Why Your Church Should Use Visual Media

Why Your Church Should Use Visual Media

Frank Barry

Why does your church need to be more visual and less textual?

When you think about what’s going on today with Instagram and even newer services like TikTok, Facebook, and Snapchat, images and videos increasingly are the way people are communicating. And that’s not new. Images and drawings were how people communicated before there was the written language and English and textbooks. People process imagery faster.

 

1. Accommodate the average attention span

Most people only pay attention for 5 minutes when paying attention to a sermon. With great presentations, you might get up to 20 minutes. That’s the high end. If you’ve heard of TED Talks, these real inspirational videos, there are thousands of really good, good videos on the web that you can watch. TED Talks are 18 minutes. It’s planned that way because they know that even for a great talk, people will not pay attention for more than 20 minutes.

And a great TED Talk has great visuals. If you’ve ever watched their series, there are great visuals for every single presentation that’s being delivered. TED Talks have a great delivery, but they also have great visuals to go along with it.

 

2. Optimize sermon images for comprehension

Your church should be more visual and you should know that just by paying attention to what’s happening in the world and social media. People are reading less, scrolling more, and looking at pictures more. 90% of the brain’s information is visual. So we process visual things 60,000 times faster than text. People look at a picture and they get it.

When you’re preaching, having a great visual up for a key point you’re trying to make will help people to understand your point faster. If you just have the Bible scripture up there and they have to read it while you’re talking, you’re losing people.

 

3. Leverage images on social media

If your church is on social media, which it should be, create great visuals, use it on social, capture people’s attention, and use text to assist the image, not the other way around. I’ll give you a few points here. Visuals capture attention, capture the heart, our brains process it faster, and you’ve got a limited amount of time to capture people’s attention. In your sermons, on the web, and on social media, you want to capture that attention with great visuals.

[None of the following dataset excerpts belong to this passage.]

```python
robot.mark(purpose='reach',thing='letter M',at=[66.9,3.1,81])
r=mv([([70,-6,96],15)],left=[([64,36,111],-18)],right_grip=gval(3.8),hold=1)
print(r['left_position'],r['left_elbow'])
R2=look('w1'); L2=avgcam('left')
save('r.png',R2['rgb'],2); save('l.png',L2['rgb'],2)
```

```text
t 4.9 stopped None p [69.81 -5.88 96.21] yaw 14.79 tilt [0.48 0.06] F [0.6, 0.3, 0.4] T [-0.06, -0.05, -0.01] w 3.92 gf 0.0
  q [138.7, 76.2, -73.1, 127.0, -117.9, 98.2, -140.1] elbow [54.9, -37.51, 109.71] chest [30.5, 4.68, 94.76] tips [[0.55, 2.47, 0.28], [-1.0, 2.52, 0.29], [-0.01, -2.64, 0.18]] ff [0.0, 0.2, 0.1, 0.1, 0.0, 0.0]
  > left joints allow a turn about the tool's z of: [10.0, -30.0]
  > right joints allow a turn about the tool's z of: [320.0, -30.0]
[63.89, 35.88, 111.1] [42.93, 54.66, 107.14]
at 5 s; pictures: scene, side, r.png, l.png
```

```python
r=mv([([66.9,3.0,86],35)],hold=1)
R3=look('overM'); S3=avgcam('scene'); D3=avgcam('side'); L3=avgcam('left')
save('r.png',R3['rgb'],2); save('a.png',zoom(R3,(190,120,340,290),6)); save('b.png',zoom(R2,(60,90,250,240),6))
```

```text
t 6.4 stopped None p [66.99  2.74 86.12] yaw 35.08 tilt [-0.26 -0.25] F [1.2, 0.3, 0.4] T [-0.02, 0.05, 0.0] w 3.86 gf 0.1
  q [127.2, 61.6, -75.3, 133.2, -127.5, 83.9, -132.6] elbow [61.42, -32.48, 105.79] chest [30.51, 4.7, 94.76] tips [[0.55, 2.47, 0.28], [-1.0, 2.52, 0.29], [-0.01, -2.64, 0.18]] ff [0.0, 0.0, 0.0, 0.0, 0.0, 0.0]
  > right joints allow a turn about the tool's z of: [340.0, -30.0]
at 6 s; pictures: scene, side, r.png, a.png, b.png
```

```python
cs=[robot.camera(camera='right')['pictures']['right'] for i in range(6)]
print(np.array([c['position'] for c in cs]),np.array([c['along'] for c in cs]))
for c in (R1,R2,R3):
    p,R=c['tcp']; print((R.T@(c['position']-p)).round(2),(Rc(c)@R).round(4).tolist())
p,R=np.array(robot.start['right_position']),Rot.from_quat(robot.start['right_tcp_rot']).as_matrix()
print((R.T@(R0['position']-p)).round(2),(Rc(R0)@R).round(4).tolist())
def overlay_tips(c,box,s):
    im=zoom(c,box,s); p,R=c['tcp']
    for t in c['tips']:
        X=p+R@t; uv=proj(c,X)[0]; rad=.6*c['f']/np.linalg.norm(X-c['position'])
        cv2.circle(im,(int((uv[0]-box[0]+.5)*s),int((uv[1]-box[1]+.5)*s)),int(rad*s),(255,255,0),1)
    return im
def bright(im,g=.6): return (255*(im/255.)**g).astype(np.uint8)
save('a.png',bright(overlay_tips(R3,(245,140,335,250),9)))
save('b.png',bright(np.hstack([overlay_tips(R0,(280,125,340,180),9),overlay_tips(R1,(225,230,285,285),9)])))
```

Many churches don’t have staff, which is the thing to consider here. Even without a full-time graphics artist, it’s possible to create great images for your sermon and social media.

 

4. Outsource images if you don’t have the budget for a full-time staff

There are tools like Tithe.ly Media you can use at the fraction of the cost of a full-time staff member. They’ll produce your sermon series graphics, your social media graphics, and all other kinds of content for you. You can go use a service like that if you don’t have someone in-house. It’s far more cost-effective. They can create visuals and help produce great word pictures. Also, they can assist you with visuals for your illustrations you’re using in a sermon.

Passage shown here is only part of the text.